Я был призван как лейтенант запаса, прослужил замкомандира роты химической защиты с декабря 1986 до начала апреля 1987 года. Рота входила в состав полка химзащиты, стоявшего в Кемеровской области, который после аварии «развернули» – наполнили офицерами и солдатами запаса, и направили в Чернобыль. Мы стояли в деревне Черемошня Иванковского района – это в тридцатикилометровой зоне. Каждый день в пять утра подъем, строимся в колонну и выезжаем. Через пару часов пути – а военная колонна идет медленно, – мы на объекте, до вечера работаем сменами. Затем несколько часов проходим через пропускной пункт, где каждую машину дезактивируют до тех пор, пока уровень загрязнения не снизится до нормы. Около девяти вечера попадали в часть, ужин, в полночь планерка, в два часа ночи – спать. А в пять утра снова подъем. И заметьте, все часы дороги и ожиданий люди проводили зимой в крытых брезентом машинах и на улице. Работали на самой станции, на вырубке «рыжего» леса. Лес порыжел еще летом, но тогда до него руки не доходили, сперва надо было сооружать саркофаг над реактором. Зимой лес начали вырубать, распиливать и закапывать.

Вы помните свои первые впечатления от чернобыльской зоны?
В.М.: Ужас от звенящей в ушах тишины деревень. Когда нас везли в часть, мы проезжали несколько деревень, где дома заколочены и население вывезено. А поскольку мы ехали зимой, на деревьях висели неубранные летом черные фрукты. Воплощенная мертвая зона.

М.А.: Правда, были старики, или, скорее, старушки, которые остались в пустых деревнях либо вернулись после эвакуации доживать свои дни и охранять нажитое от мародеров.

В.M.: Никуда не ушли собаки. Они тоже хватали радиацию и умирали. У тех, которые попадались, шерсть вылазила, как волосы у переоблученного человека. Возможно, они не чувствовали опасности, ведь радиацию не замечаешь. Те люди, у кого были вставные зубы, через некоторое время замечали сладковатый вкус на металлических коронках. Вот когда большая доза, начинается недомогание, тошнота, головные боли.

Вас это тоже коснулось?
М.А.: Обычно такими симптомами страдали те, кто только въезжал. Да, я болел. Когда нас привезли в Опачичи, буквально на второй день начались головная боль, тошнота, частое мочеиспускание, и продолжались 4-5 дней. Я попал туда стерильный, то есть свободный от радиации, и недомогание прекратилось, когда мой внутренний уровень радиации достиг внешнего.
Время пребывания человека в зоне заражения напрямую зависело от набора им допустимой дозы излучения. Это правило действительно соблюдалось?

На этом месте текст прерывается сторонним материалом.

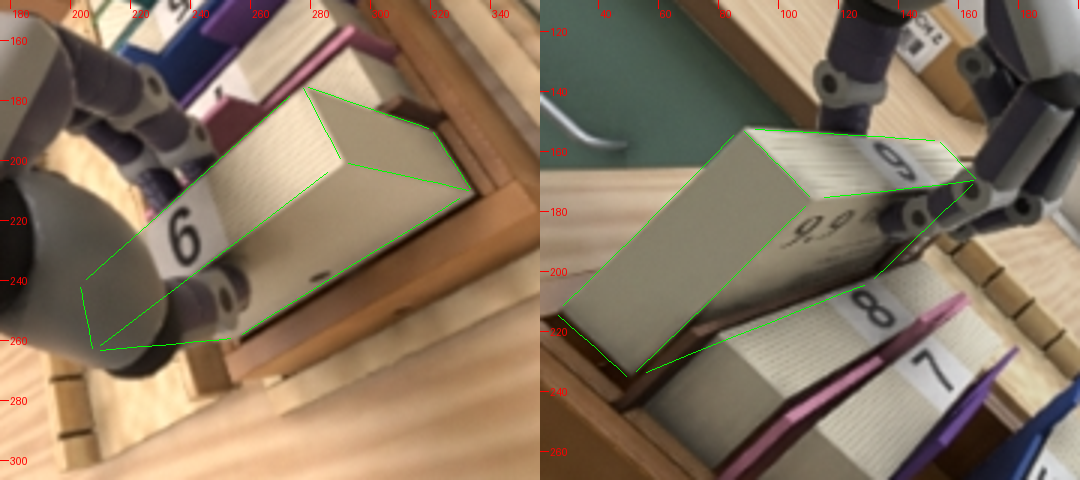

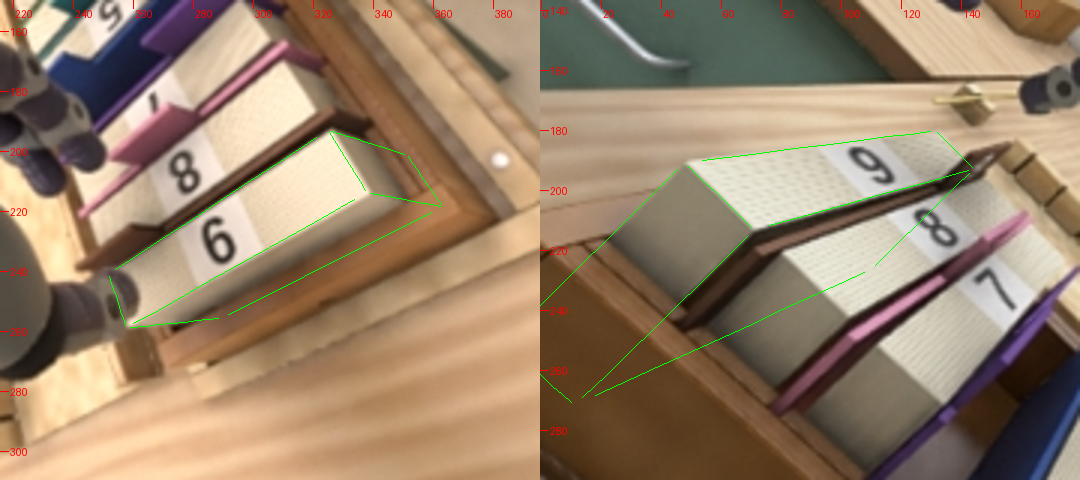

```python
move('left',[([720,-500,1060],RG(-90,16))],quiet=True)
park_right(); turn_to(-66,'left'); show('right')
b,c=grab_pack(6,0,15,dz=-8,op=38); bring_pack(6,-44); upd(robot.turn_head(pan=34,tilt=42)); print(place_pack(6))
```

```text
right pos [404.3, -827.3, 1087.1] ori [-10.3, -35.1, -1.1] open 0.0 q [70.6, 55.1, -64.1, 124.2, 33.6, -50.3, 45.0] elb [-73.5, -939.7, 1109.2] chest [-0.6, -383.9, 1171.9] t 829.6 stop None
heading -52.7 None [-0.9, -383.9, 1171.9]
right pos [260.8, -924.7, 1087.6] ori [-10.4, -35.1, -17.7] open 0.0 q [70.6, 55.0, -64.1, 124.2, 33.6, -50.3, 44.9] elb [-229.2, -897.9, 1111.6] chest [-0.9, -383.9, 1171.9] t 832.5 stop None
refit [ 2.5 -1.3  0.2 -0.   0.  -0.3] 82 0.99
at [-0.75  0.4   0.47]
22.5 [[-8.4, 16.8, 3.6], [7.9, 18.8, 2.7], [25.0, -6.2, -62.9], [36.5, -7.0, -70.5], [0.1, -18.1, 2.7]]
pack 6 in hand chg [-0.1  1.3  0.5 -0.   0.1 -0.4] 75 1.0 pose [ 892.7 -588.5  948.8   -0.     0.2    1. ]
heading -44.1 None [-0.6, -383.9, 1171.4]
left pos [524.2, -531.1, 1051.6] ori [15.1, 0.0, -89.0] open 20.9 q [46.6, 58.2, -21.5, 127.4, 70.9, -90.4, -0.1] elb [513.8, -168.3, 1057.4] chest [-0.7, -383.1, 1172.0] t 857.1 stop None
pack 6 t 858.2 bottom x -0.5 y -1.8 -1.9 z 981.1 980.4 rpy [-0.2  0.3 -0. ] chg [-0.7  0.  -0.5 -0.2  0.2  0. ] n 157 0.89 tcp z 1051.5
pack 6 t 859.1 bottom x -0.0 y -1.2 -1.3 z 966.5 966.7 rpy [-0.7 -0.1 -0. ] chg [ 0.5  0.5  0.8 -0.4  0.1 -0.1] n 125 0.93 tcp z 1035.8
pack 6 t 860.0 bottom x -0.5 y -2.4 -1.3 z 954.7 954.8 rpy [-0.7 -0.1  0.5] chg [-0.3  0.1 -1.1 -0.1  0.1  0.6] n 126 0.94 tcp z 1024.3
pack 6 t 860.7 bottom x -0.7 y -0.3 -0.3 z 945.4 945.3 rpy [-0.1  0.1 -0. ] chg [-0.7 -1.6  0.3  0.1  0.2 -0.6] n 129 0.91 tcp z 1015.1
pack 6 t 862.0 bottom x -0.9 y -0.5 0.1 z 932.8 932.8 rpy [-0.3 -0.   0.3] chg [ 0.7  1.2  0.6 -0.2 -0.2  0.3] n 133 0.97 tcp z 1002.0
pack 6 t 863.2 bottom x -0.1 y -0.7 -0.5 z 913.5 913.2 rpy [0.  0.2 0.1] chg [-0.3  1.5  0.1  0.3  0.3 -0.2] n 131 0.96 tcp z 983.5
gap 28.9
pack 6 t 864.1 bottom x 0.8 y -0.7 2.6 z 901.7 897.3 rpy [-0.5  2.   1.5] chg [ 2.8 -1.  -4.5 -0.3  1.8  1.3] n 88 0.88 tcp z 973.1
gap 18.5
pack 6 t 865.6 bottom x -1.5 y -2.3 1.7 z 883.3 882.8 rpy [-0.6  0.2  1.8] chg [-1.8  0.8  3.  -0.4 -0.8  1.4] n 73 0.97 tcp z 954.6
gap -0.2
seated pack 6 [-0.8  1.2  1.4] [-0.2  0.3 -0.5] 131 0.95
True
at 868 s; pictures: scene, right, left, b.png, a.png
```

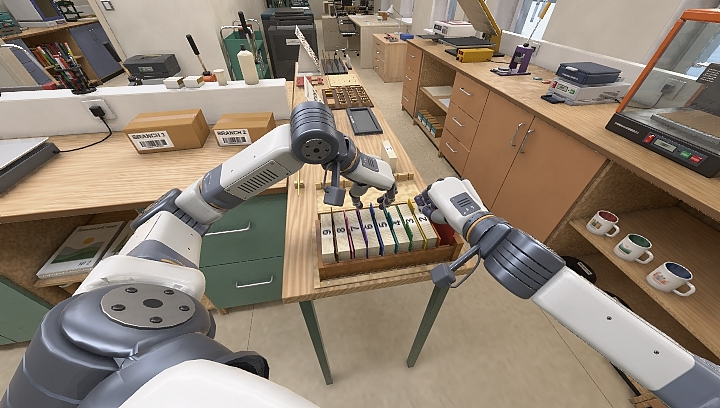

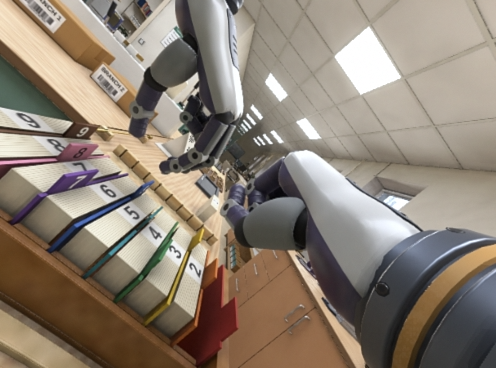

В.М.: По нормам, установленным в 1986-87 году, человеку полагалось набрать не более 25 бэр – количество, допустимое для работника атомной станции в течение года. Дальше начинались нюансы. Сегодня все ликвидаторы знают, что отмеченная у них в карточках доза не соответствует действительности. Насколько – неизвестно, поправки возможны в любую сторону. После посещения зоны радиологи снимали показания, но человеку не говорили. Учетом занималась секретная часть, которая давала распоряжения командирам, кого можно, а которого нельзя посылать на работы. Когда отправляли домой, выдавали карточку, где больше 25 бэр не писали, иначе это грозило взысканием командиру за переоблучение подчиненного и прочими неприятностями.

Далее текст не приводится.